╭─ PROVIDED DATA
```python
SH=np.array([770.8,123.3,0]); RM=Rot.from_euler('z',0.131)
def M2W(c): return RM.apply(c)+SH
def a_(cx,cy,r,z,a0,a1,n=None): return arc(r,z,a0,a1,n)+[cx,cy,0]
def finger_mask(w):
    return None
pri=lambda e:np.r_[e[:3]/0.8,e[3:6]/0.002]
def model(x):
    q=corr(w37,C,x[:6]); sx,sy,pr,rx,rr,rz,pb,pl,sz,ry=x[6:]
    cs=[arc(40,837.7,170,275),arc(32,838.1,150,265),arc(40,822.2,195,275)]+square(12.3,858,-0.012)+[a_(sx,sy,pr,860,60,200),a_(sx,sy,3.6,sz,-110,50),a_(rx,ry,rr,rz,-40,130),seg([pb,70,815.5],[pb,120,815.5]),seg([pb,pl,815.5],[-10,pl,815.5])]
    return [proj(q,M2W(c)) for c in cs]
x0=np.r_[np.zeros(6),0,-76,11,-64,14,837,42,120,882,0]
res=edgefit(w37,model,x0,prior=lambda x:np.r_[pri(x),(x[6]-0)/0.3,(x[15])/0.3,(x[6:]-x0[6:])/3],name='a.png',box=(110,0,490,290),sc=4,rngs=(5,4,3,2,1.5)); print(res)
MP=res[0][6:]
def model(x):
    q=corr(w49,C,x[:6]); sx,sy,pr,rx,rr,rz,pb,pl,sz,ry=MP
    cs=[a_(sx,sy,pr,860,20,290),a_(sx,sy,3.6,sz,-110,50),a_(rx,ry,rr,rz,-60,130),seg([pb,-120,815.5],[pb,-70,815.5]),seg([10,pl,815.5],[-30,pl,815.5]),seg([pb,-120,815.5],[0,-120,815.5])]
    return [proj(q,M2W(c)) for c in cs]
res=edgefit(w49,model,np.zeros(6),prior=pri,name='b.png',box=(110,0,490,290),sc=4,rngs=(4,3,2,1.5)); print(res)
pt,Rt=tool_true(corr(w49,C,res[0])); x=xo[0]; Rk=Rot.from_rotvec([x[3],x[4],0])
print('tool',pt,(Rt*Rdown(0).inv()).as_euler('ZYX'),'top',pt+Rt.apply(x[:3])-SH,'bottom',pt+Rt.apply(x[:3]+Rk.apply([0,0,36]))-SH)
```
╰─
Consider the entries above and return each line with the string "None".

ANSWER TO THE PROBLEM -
def a_(cx,cy,r,z,a0,a1,n=None): return arc(r,z,a0,a1,n)+[cx,cy,0]
    return None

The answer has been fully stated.